Notre justice passionne les foules – à défaut de toujours les rassurer. La mise en examen pour « abus de faiblesse » de Nicolas Sarkozy a déclenché une guerre totale entre zélateurs et contempteurs du juge Jean-Michel Gentil.
Dans le camp de Gentil, donc des gentils, on reproche aux méchants sarkozystes leurs commentaires peu flatteurs à l’encontre d’un juge d’instruction qui, guidé par sa seule conscience, ose appliquer la loi aux puissants. Il est vrai que certains ténors de l’UMP n’y sont pas allés avec le dos de la cuillère en traitant le magistrat de « déshonneur de la justice » à lui seul, la droite dans son ensemble critiquant une justice partiale voire aux ordres du pouvoir actuel.
On pourrait sourire et compter les points. Sauf que cette bataille de chiffonniers pose de très sérieuses questions sur le fonctionnement de la Justice. Il faut d’abord rappeler que la procédure d’instruction prétendument secrète a fugué depuis belle lurette de son domicile familial, le cabinet du juge, pour aller s’exhiber un peu partout, notamment dans certaines rédactions.
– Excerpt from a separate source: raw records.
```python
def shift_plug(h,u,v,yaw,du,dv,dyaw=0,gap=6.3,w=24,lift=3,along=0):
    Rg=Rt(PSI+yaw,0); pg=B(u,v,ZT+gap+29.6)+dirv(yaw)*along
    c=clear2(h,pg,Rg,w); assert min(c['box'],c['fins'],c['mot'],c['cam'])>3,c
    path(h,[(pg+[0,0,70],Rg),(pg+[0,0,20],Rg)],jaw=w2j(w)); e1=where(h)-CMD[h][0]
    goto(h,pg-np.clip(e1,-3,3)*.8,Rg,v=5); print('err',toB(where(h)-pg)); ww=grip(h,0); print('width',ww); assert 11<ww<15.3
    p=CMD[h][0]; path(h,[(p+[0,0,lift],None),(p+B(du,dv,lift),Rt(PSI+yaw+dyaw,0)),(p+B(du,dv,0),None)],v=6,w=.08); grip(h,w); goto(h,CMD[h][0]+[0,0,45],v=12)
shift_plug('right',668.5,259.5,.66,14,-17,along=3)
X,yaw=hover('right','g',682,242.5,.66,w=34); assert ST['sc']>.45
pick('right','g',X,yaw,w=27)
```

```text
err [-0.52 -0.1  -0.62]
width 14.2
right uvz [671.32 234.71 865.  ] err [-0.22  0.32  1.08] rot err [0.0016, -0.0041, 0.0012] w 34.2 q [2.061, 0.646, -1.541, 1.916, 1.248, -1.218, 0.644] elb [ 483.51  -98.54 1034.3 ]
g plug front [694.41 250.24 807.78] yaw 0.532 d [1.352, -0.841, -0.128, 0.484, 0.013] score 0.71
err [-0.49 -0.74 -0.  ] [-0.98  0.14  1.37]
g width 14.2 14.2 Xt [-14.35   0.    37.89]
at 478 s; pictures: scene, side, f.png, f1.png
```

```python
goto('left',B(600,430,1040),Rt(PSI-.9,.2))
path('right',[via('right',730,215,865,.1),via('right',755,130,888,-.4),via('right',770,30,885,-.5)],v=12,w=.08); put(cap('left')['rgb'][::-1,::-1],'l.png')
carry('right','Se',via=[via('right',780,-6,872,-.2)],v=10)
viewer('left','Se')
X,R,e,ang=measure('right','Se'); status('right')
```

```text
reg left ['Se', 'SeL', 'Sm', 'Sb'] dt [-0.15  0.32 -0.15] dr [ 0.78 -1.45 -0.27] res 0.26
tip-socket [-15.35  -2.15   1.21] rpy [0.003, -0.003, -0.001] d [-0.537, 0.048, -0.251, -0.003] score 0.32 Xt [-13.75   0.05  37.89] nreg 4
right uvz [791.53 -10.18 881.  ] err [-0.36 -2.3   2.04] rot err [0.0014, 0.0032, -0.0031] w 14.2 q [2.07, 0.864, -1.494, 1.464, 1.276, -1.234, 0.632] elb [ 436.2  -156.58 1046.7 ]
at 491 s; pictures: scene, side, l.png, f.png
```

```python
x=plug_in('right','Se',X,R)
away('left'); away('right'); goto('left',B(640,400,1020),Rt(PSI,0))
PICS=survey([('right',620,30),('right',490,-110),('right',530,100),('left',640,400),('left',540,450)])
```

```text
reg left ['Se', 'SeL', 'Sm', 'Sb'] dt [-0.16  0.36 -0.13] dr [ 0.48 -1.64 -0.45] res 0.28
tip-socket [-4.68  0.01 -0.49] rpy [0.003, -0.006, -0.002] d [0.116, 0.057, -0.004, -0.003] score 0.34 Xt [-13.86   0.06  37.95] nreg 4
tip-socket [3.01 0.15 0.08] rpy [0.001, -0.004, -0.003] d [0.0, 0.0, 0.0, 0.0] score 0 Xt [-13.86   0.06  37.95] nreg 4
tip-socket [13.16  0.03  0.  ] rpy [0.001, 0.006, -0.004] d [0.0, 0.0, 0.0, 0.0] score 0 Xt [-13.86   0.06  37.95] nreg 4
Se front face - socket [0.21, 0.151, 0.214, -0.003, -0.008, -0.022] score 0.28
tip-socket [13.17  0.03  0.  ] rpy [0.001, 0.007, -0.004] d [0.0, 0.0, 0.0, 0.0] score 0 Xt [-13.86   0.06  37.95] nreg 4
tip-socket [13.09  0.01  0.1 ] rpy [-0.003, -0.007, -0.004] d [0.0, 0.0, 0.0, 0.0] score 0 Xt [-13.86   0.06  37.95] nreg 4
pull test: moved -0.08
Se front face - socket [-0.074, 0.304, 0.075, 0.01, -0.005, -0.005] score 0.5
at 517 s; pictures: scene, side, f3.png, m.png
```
Le secret de l’instruction est désormais une fable inscrite dans le Code pénal à laquelle même les enfants ne croient plus. Si l’instruction est sujette à fuites, la mise en examen provoque un vrai déluge : à peine Nicolas Sarkozy a-t-il quitté le Palais de justice de Bordeaux que la nouvelle tourne à plein régime sur les télés d’information continue, sur le Net, dans les conversations mondaines…
Les journalistes se bordent en agitant un amusant gri-gri en forme de précaution oratoire. Sur toutes les chaînes, on répète en boucle que l’ancien chef de l’État est fortement soupçonné d’avoir soutiré de l’argent à une nonagénaire en profitant de son gâtisme, avant de prononcer sur un ton goguenard la formule rituelle : « Il bénéficie de la présomption d’innocence. » Traduction subliminale : il est coupable mais on ne peut pas le dire. En somme, les médias invitent leurs ouailles à pratiquer une sorte de coitus interruptus mental. Le grand public, un peu perdu dans ce dossier à tiroirs, finit par s’en remettre à la sagesse populaire : chacun sait qu’il n’y pas de fumée sans feu, notamment chez autrui.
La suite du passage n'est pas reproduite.